Religious and political beliefs that entail violence or discrimination against others do not exist in the same ethical and epistemic space as other religious and political beliefs.
It’s one thing to disagree on how many deities exist, quite another thing to disagree on whether your deity has commanded you to wage a holy war. In the first case, we can enjoy lively debate with friendship, mutual respect, and learning. In the second case, no, I am not interested in letting “both sides” have their say, and have zero respect for your differing opinion. Similarly, we can pleasantly disagree on whether or not a strong central government is the best recipe for success. I can think you’re wrong, and still go on respecting you. But if your political belief is that the white race is superior to others, or that genocide isn’t such a bad idea, not only do I not respect your differing belief, I will not be your friend, and you are not welcome in my home.

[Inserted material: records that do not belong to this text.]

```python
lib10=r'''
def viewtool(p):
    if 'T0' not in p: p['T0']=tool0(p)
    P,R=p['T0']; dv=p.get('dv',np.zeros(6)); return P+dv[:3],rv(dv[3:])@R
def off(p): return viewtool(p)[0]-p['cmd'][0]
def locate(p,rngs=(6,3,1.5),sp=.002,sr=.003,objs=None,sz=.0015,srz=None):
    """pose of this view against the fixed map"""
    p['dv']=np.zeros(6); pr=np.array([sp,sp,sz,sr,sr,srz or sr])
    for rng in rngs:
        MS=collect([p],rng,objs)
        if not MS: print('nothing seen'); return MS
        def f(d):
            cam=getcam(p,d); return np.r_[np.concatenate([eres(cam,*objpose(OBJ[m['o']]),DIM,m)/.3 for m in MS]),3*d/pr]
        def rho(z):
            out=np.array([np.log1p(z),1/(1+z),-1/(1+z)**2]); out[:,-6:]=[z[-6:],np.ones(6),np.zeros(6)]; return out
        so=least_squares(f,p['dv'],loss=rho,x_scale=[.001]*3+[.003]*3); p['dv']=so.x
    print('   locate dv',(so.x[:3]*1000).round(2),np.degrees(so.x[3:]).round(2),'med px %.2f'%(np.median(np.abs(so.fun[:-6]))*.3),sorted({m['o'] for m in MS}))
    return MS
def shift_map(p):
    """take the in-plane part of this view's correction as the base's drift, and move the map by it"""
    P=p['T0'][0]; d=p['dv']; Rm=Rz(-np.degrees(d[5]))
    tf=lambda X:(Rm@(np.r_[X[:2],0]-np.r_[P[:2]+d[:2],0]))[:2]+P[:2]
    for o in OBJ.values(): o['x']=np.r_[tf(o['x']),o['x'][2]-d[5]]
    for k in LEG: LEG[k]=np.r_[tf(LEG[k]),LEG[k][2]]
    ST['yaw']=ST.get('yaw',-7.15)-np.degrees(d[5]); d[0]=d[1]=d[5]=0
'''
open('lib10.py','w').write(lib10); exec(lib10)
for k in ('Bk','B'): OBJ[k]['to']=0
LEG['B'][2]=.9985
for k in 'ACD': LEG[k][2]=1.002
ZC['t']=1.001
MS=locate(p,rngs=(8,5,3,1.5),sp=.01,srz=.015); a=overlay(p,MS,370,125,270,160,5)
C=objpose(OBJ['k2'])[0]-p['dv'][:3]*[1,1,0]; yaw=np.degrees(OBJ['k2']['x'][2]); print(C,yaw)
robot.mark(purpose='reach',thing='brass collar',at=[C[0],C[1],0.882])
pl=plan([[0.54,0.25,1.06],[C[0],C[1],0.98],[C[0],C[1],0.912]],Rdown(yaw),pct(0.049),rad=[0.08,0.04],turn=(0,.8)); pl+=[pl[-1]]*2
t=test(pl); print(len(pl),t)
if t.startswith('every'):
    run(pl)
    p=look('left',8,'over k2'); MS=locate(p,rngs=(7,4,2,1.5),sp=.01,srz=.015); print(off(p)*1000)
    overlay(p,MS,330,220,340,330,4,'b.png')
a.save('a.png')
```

And we need to be very wary of those who parrot the rhetoric of “tolerance” and “religious freedom” to justify their own aggressive attacks on the lives and beliefs of others. Religious liberty must not be allowed to be twisted to mean the liberty to outlaw all other religions, and intellectual freedom must not be misapplied to justify giving a platform to a Nazi just as one would to an anti-Nazi.
Political beliefs matter, in a very real and direct way – and political decisions have have life or death consequences.
Political stances are not just aesthetic poses. All political views are not equally deserving of respect, and all politicians and political parties are not the same. What policies are enacted can mean life or death, and not just in a roundabout way. Which politicians are in power can change the course of history, as anyone who has even cursorily glanced at 1930s Germany ought to know. It is alarming to me, as a person who would have been systematically tortured and murdered by the Nazi regime, to hear people say it makes no difference what you believe, or who’s in power.
And yes, I will order my friendships accordingly. Maybe I’m old-fashioned, but I agree with Aristotle that friendship is not possible between those who do not share certain moral beliefs and values. Charity, maybe, yes – in the Christian ethos. Association, yes, especially if one hopes to be a good influence, to change a mind or heart.
But friendship is something different, and has to do with a unique affection and shared vision. There is no commandment I know of that we must befriend everyone, share our laughter and joy and pain and secrets and domestic spaces with anyone regardless of sympathy or even safety. I am grateful for my many friendships with people from diverse backgrounds, celebrating religions not my own, joining me in an exploration of reality from different perspectives. But this is not the same as trying to befriend those who actively embrace radical evil.
It might be heart-warming for a non-Jew to imagine me befriending an antisemite, but it isn’t heartwarming to me, thinking about how, historically, antisemites betrayed their Jewish neighbors. I know, I know: humans are complex. Nice people do terrible things.
That just makes it all the more tragic and disturbing.
And it’s not just about me.
How could I claim to be friend with someone who has a disability – and at the same time be equally friendly with someone who believes the disabled should be wiped out? How could I pretend friendship with someone who is non-white, while at the same time “tolerating” the views of a white supremacist?
As to that Jefferson quotation, one aspect of its context that we need to keep in mind is that Jefferson kept human beings enslaved as chattel. It’s all very well to imagine him and another white man blithely agreeing to disagree on some matter of delicate policy. But when we consider some of the beliefs he held, and their far-reaching implications for the lives of countless men and women, we are reminded that some beliefs really should not be respected or tolerated.